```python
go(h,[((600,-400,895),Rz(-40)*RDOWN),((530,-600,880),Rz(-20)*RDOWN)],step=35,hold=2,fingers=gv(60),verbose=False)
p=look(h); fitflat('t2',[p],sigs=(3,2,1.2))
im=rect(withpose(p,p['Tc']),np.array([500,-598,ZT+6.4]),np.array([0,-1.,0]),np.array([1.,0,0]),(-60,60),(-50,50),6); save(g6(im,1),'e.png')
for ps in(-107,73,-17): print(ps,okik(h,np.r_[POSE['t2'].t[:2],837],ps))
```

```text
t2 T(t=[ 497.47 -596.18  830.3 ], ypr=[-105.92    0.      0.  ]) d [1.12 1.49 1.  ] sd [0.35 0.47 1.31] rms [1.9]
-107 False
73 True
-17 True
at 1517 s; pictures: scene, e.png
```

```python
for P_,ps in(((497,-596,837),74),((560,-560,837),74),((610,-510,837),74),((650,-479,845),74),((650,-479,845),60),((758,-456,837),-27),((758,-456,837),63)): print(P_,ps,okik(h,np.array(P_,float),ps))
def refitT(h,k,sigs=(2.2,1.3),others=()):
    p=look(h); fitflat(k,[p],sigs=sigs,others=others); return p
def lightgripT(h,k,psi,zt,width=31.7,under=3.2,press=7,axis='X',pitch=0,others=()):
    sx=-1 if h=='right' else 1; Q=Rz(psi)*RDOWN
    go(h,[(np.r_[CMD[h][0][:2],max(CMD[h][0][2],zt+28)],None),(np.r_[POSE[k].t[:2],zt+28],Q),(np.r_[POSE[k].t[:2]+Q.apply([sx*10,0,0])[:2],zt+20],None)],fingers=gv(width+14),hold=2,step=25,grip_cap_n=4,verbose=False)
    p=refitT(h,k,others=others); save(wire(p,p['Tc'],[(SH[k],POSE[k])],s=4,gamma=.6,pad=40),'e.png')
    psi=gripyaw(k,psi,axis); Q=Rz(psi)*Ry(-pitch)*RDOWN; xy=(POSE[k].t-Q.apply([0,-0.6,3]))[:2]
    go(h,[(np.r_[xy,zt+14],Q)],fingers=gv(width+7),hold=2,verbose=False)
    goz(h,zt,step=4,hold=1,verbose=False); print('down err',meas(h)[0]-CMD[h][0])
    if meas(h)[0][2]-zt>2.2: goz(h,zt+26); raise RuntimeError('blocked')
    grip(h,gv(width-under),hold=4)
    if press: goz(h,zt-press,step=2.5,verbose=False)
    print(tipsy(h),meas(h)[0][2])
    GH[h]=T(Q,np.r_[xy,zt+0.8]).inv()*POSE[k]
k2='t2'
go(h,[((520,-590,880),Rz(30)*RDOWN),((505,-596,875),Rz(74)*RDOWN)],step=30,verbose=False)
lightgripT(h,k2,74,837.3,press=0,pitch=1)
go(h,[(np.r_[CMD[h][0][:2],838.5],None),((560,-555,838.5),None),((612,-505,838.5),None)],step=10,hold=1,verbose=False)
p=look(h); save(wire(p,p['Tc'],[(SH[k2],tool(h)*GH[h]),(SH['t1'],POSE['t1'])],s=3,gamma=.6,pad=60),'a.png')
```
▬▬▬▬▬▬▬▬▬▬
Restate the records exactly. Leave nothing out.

```python
go(h,[((600,-400,895),Rz(-40)*RDOWN),((530,-600,880),Rz(-20)*RDOWN)],step=35,hold=2,fingers=gv(60),verbose=False)
p=look(h); fitflat('t2',[p],sigs=(3,2,1.2))
im=rect(withpose(p,p['Tc']),np.array([500,-598,ZT+6.4]),np.array([0,-1.,0]),np.array([1.,0,0]),(-60,60),(-50,50),6); save(g6(im,1),'e.png')
for ps in(-107,73,-17): print(ps,okik(h,np.r_[POSE['t2'].t[:2],837],ps))
```

```text
t2 T(t=[ 497.47 -596.18  830.3 ], ypr=[-105.92    0.      0.  ]) d [1.12 1.49 1.  ] sd [0.35 0.47 1.31] rms [1.9]
-107 False
73 True
-17 True
at 1517 s; pictures: scene, e.png
```

```python
for P_,ps in(((497,-596,837),74),((560,-560,837),74),((610,-510,837),74),((650,-479,845),74),((650,-479,845),60),((758,-456,837),-27),((758,-456,837),63)): print(P_,ps,okik(h,np.array(P_,float),ps))
def refitT(h,k,sigs=(2.2,1.3),others=()):
    p=look(h); fitflat(k,[p],sigs=sigs,others=others); return p
def lightgripT(h,k,psi,zt,width=31.7,under=3.2,press=7,axis='X',pitch=0,others=()):
    sx=-1 if h=='right' else 1; Q=Rz(psi)*RDOWN
    go(h,[(np.r_[CMD[h][0][:2],max(CMD[h][0][2],zt+28)],None),(np.r_[POSE[k].t[:2],zt+28],Q),(np.r_[POSE[k].t[:2]+Q.apply([sx*10,0,0])[:2],zt+20],None)],fingers=gv(width+14),hold=2,step=25,grip_cap_n=4,verbose=False)
    p=refitT(h,k,others=others); save(wire(p,p['Tc'],[(SH[k],POSE[k])],s=4,gamma=.6,pad=40),'e.png')
    psi=gripyaw(k,psi,axis); Q=Rz(psi)*Ry(-pitch)*RDOWN; xy=(POSE[k].t-Q.apply([0,-0.6,3]))[:2]
    go(h,[(np.r_[xy,zt+14],Q)],fingers=gv(width+7),hold=2,verbose=False)
    goz(h,zt,step=4,hold=1,verbose=False); print('down err',meas(h)[0]-CMD[h][0])
    if meas(h)[0][2]-zt>2.2: goz(h,zt+26); raise RuntimeError('blocked')
    grip(h,gv(width-under),hold=4)
    if press: goz(h,zt-press,step=2.5,verbose=False)
    print(tipsy(h),meas(h)[0][2])
    GH[h]=T(Q,np.r_[xy,zt+0.8]).inv()*POSE[k]
k2='t2'
go(h,[((520,-590,880),Rz(30)*RDOWN),((505,-596,875),Rz(74)*RDOWN)],step=30,verbose=False)
lightgripT(h,k2,74,837.3,press=0,pitch=1)
go(h,[(np.r_[CMD[h][0][:2],838.5],None),((560,-555,838.5),None),((612,-505,838.5),None)],step=10,hold=1,verbose=False)
p=look(h); save(wire(p,p['Tc'],[(SH[k2],tool(h)*GH[h]),(SH['t1'],POSE['t1'])],s=3,gamma=.6,pad=60),'a.png')
```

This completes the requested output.